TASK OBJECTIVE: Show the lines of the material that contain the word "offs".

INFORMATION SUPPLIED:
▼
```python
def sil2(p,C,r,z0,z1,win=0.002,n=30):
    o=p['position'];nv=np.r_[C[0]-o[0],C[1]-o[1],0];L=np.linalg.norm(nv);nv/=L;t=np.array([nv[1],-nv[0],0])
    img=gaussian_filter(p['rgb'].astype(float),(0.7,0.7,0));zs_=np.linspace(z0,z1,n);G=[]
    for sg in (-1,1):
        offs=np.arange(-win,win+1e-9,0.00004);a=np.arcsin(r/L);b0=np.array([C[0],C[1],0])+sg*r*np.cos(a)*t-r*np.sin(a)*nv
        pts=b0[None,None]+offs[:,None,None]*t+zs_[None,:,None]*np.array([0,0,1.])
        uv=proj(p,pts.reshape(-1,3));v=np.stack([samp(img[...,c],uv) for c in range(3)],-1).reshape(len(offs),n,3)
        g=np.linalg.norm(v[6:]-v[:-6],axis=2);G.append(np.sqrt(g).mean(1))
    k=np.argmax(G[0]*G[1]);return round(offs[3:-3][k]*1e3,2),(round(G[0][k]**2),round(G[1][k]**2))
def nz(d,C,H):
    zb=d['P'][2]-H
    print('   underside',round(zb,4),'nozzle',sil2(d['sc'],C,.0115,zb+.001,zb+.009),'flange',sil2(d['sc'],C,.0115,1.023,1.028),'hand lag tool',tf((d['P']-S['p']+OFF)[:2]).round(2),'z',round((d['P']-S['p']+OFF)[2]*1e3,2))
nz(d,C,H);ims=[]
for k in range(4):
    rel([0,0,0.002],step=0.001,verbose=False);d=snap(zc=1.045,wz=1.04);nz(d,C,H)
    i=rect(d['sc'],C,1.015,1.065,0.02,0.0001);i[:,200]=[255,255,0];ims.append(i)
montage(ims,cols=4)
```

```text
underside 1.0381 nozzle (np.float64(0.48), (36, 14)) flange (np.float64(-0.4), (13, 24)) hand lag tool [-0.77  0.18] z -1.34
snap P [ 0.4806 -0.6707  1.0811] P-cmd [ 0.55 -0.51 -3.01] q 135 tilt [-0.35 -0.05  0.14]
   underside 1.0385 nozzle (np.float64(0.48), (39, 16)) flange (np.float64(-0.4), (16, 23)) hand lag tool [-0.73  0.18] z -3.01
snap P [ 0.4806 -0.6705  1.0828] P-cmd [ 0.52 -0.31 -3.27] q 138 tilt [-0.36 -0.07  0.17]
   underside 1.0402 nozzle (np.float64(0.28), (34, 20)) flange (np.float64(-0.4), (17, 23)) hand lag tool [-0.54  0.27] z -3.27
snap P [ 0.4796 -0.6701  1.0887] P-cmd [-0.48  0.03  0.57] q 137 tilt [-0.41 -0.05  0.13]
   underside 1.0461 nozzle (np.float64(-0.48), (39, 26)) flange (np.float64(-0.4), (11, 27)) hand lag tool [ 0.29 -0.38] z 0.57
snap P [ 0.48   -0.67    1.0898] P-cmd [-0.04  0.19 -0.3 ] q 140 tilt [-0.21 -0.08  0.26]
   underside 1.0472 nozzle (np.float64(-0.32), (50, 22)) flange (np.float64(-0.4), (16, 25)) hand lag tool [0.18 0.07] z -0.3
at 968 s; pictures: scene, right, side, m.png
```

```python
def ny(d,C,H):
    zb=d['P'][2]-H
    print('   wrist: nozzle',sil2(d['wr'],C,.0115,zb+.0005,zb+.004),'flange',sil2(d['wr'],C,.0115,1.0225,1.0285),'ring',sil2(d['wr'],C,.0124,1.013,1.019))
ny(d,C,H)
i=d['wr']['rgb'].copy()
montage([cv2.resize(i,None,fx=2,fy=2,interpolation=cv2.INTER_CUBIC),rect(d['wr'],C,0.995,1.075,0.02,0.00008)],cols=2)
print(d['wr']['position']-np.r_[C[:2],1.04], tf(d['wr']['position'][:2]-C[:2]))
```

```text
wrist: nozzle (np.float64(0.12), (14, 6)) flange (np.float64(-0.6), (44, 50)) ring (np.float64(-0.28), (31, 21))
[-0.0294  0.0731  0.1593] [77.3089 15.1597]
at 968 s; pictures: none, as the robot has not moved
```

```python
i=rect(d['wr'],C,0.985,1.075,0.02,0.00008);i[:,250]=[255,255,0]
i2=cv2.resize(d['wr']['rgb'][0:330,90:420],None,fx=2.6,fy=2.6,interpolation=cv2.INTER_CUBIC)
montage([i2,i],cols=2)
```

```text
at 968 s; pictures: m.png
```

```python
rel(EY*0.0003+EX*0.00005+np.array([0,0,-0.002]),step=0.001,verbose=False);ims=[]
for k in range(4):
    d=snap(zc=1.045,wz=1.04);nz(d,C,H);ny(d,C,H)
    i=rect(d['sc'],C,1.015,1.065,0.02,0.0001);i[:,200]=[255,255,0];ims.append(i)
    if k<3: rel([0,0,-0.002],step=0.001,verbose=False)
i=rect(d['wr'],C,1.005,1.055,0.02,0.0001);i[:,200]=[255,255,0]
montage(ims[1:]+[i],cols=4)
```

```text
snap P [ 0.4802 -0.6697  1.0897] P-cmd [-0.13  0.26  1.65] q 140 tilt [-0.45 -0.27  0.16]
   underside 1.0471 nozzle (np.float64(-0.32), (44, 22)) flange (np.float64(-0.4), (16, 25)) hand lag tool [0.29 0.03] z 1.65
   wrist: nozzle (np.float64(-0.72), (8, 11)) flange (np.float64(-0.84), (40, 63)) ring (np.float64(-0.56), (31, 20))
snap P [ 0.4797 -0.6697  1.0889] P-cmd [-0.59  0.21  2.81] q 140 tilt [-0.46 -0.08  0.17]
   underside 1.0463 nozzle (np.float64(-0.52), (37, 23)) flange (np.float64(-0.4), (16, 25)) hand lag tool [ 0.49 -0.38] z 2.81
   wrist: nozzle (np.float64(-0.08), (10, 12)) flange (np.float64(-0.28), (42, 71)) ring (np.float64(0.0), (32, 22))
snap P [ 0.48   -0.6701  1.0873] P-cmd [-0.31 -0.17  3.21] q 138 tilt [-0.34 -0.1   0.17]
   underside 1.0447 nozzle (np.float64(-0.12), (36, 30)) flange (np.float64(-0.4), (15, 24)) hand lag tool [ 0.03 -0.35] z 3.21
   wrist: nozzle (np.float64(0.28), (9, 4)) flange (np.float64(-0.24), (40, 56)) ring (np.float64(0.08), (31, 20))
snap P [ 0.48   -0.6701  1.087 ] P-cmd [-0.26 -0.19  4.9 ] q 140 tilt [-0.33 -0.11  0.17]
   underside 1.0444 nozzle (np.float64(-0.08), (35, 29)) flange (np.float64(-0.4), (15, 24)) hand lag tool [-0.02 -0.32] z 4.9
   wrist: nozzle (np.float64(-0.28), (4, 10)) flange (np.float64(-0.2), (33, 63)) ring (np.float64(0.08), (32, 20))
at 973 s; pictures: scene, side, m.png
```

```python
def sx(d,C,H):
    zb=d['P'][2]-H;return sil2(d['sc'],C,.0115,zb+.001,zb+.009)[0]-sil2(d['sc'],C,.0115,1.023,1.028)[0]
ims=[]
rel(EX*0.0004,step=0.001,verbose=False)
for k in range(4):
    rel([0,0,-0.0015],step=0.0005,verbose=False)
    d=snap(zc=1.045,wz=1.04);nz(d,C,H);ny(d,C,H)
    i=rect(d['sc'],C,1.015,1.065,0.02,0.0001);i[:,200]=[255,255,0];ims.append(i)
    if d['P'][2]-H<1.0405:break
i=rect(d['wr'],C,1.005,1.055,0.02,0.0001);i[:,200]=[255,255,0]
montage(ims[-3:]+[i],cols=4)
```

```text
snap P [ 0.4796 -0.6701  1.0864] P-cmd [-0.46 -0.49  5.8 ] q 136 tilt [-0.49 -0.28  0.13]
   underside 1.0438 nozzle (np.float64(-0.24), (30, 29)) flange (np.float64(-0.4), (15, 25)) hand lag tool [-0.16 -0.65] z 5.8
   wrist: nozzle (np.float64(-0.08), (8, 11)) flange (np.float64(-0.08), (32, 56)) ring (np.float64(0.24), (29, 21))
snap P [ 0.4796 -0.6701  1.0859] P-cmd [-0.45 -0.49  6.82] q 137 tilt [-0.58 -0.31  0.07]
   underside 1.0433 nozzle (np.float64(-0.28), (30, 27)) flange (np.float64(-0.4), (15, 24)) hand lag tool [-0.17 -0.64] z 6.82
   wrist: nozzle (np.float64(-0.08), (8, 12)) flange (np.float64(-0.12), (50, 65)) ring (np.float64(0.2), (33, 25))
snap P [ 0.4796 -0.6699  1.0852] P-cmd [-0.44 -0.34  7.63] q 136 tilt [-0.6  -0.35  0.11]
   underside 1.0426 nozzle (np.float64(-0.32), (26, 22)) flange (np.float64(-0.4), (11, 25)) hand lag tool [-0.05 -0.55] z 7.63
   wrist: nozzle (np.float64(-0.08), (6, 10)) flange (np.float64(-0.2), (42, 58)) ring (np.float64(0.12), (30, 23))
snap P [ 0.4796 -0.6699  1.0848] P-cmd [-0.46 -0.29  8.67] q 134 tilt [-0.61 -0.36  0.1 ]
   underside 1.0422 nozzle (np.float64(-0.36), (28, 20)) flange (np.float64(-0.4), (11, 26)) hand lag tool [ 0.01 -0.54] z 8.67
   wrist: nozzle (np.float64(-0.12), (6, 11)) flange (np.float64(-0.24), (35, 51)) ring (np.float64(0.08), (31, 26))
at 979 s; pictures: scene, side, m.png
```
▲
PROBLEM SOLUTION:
        offs=np.arange(-win,win+1e-9,0.00004);a=np.arcsin(r/L);b0=np.array([C[0],C[1],0])+sg*r*np.cos(a)*t-r*np.sin(a)*nv
        pts=b0[None,None]+offs[:,None,None]*t+zs_[None,:,None]*np.array([0,0,1.])
        uv=proj(p,pts.reshape(-1,3));v=np.stack([samp(img[...,c],uv) for c in range(3)],-1).reshape(len(offs),n,3)
    k=np.argmax(G[0]*G[1]);return round(offs[3:-3][k]*1e3,2),(round(G[0][k]**2),round(G[1][k]**2))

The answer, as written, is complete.